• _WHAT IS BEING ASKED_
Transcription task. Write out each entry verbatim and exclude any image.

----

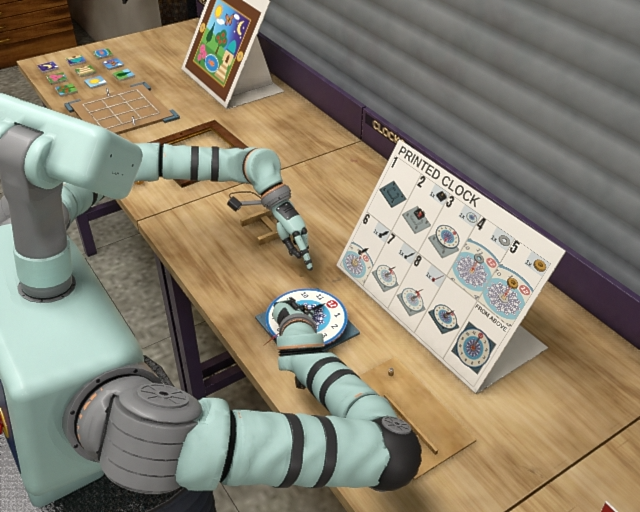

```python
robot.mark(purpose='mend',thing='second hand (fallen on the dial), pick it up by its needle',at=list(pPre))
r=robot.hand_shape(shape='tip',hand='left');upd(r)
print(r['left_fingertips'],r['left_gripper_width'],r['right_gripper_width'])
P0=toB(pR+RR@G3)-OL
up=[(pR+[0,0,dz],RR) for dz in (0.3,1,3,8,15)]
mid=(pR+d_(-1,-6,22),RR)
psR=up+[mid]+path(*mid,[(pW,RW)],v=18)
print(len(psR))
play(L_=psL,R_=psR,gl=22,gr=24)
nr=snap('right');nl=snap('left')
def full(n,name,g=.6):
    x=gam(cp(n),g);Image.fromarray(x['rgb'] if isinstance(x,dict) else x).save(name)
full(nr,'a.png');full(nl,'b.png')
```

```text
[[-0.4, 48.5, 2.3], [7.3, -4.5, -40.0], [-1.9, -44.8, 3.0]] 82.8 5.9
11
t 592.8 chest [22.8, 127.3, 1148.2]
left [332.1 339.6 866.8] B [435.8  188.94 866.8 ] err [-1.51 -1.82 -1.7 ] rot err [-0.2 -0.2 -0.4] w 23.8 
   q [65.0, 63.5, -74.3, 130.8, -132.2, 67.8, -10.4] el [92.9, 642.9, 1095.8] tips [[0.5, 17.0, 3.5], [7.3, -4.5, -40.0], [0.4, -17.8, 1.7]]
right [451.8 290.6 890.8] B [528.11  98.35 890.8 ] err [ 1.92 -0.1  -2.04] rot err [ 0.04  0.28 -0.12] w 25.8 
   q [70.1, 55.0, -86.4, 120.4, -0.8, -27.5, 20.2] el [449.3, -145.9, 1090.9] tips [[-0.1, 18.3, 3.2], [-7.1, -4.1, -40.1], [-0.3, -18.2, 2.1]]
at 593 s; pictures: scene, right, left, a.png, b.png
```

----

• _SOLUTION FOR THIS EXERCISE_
```python
robot.mark(purpose='mend',thing='second hand (fallen on the dial), pick it up by its needle',at=list(pPre))
r=robot.hand_shape(shape='tip',hand='left');upd(r)
print(r['left_fingertips'],r['left_gripper_width'],r['right_gripper_width'])
P0=toB(pR+RR@G3)-OL
up=[(pR+[0,0,dz],RR) for dz in (0.3,1,3,8,15)]
mid=(pR+d_(-1,-6,22),RR)
psR=up+[mid]+path(*mid,[(pW,RW)],v=18)
print(len(psR))
play(L_=psL,R_=psR,gl=22,gr=24)
nr=snap('right');nl=snap('left')
def full(n,name,g=.6):
    x=gam(cp(n),g);Image.fromarray(x['rgb'] if isinstance(x,dict) else x).save(name)
full(nr,'a.png');full(nl,'b.png')
```

```text
[[-0.4, 48.5, 2.3], [7.3, -4.5, -40.0], [-1.9, -44.8, 3.0]] 82.8 5.9
11
t 592.8 chest [22.8, 127.3, 1148.2]
left [332.1 339.6 866.8] B [435.8  188.94 866.8 ] err [-1.51 -1.82 -1.7 ] rot err [-0.2 -0.2 -0.4] w 23.8 
   q [65.0, 63.5, -74.3, 130.8, -132.2, 67.8, -10.4] el [92.9, 642.9, 1095.8] tips [[0.5, 17.0, 3.5], [7.3, -4.5, -40.0], [0.4, -17.8, 1.7]]
right [451.8 290.6 890.8] B [528.11  98.35 890.8 ] err [ 1.92 -0.1  -2.04] rot err [ 0.04  0.28 -0.12] w 25.8 
   q [70.1, 55.0, -86.4, 120.4, -0.8, -27.5, 20.2] el [449.3, -145.9, 1090.9] tips [[-0.1, 18.3, 3.2], [-7.1, -4.1, -40.1], [-0.3, -18.2, 2.1]]
at 593 s; pictures: scene, right, left, a.png, b.png
```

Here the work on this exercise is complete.